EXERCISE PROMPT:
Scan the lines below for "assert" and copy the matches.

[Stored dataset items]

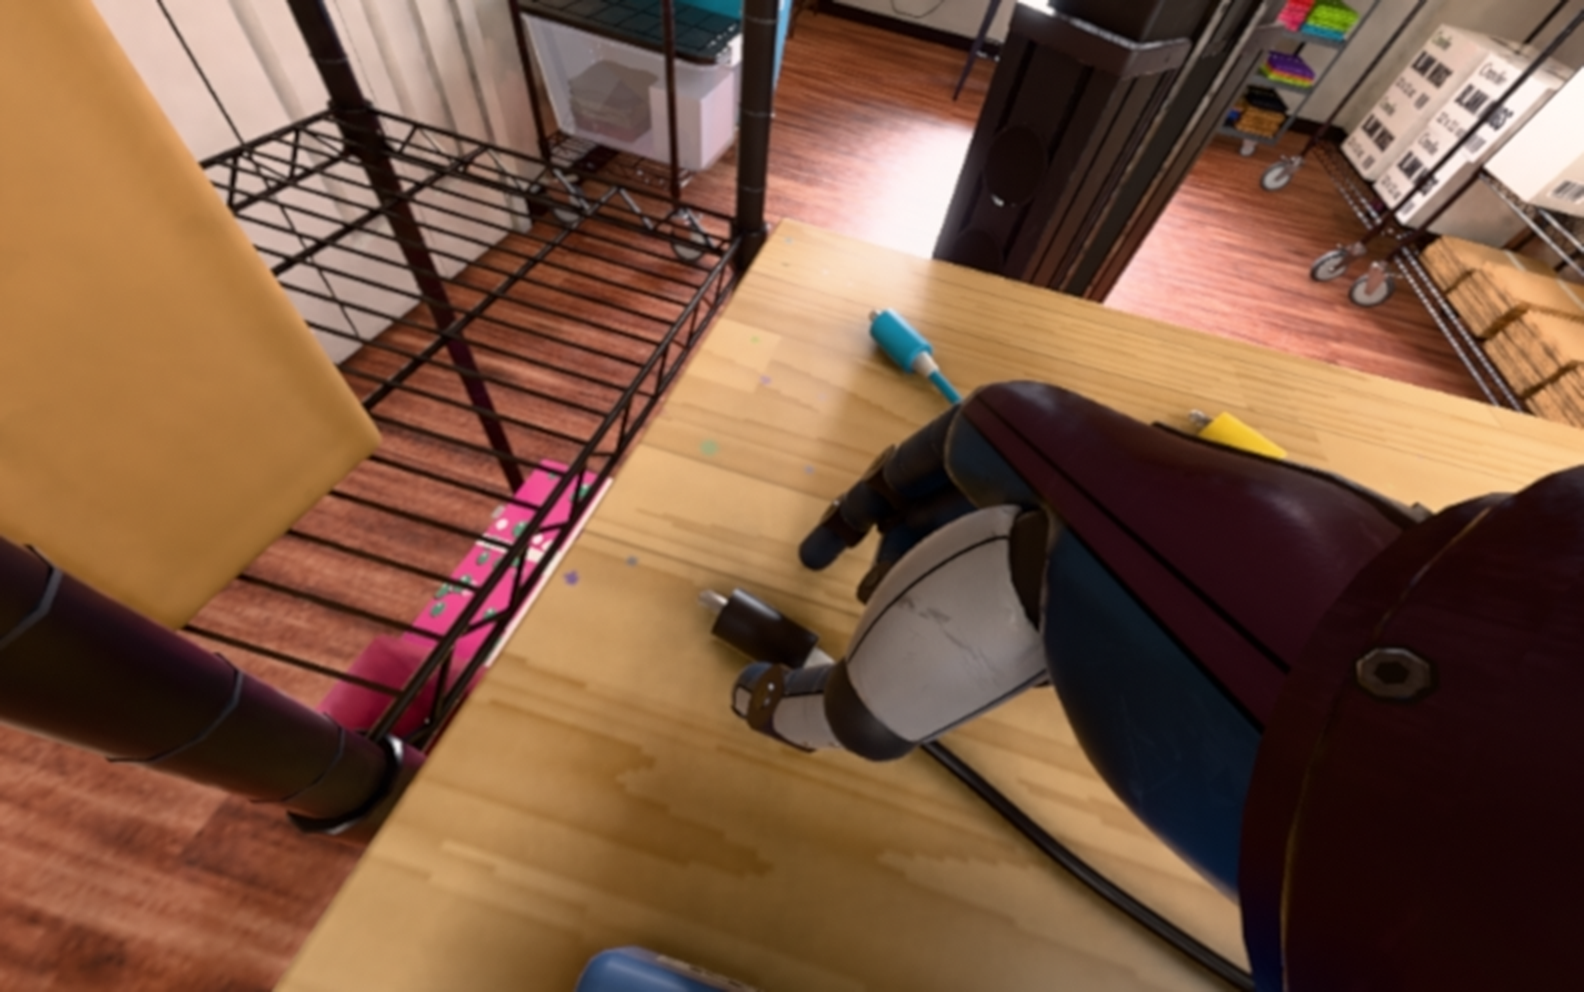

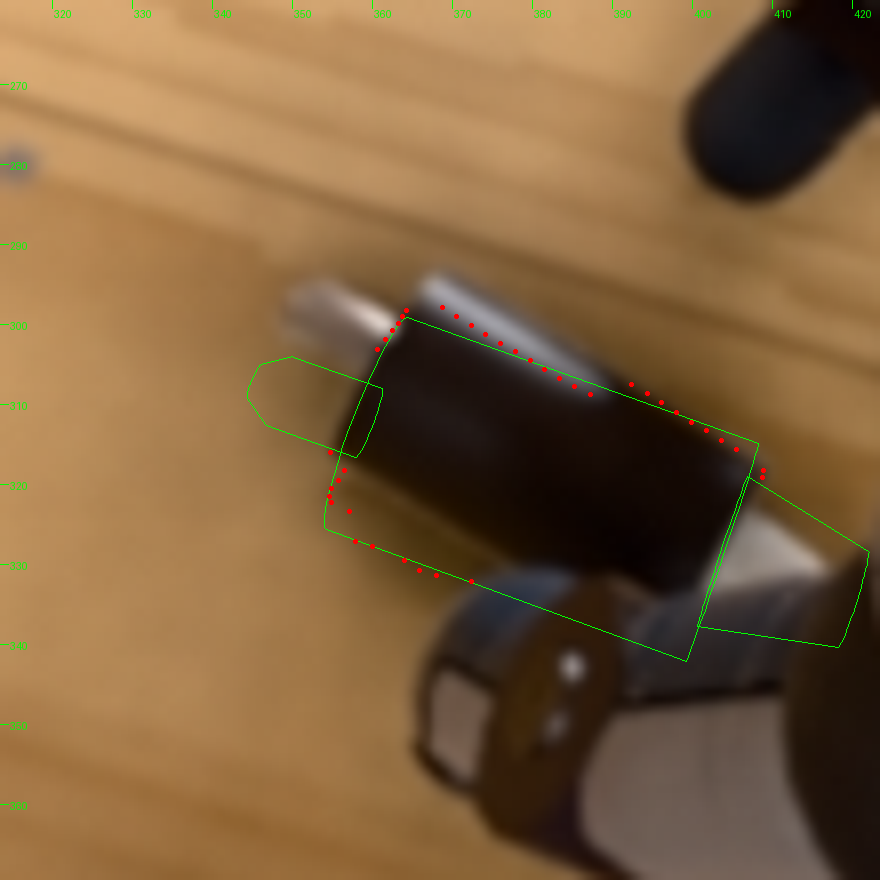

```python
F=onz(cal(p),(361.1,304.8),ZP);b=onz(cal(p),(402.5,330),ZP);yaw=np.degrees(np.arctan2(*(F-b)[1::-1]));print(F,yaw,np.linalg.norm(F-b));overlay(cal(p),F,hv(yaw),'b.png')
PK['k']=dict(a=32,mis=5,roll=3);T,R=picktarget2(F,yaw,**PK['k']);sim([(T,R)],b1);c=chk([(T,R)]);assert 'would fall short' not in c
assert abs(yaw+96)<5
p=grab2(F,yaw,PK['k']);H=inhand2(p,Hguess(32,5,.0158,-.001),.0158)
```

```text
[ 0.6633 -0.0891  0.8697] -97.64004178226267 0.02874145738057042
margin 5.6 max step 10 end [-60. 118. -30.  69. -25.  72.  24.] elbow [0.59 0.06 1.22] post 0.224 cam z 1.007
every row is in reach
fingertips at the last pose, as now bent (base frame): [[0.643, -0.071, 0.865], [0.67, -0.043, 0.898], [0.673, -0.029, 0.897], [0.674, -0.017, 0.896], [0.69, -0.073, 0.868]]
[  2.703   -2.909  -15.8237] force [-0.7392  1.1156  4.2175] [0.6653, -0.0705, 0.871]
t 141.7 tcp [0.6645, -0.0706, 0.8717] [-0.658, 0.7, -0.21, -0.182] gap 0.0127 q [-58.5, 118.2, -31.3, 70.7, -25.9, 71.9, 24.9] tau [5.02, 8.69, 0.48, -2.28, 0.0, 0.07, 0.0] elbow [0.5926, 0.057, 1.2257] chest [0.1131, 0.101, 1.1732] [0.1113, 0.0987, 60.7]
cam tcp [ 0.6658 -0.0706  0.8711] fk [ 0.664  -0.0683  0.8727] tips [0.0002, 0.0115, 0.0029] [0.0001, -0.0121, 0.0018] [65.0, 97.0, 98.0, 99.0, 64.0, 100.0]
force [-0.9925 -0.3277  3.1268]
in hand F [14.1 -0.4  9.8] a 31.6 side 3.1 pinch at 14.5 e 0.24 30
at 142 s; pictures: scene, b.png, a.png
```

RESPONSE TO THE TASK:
PK['k']=dict(a=32,mis=5,roll=3);T,R=picktarget2(F,yaw,**PK['k']);sim([(T,R)],b1);c=chk([(T,R)]);assert 'would fall short' not in c
assert abs(yaw+96)<5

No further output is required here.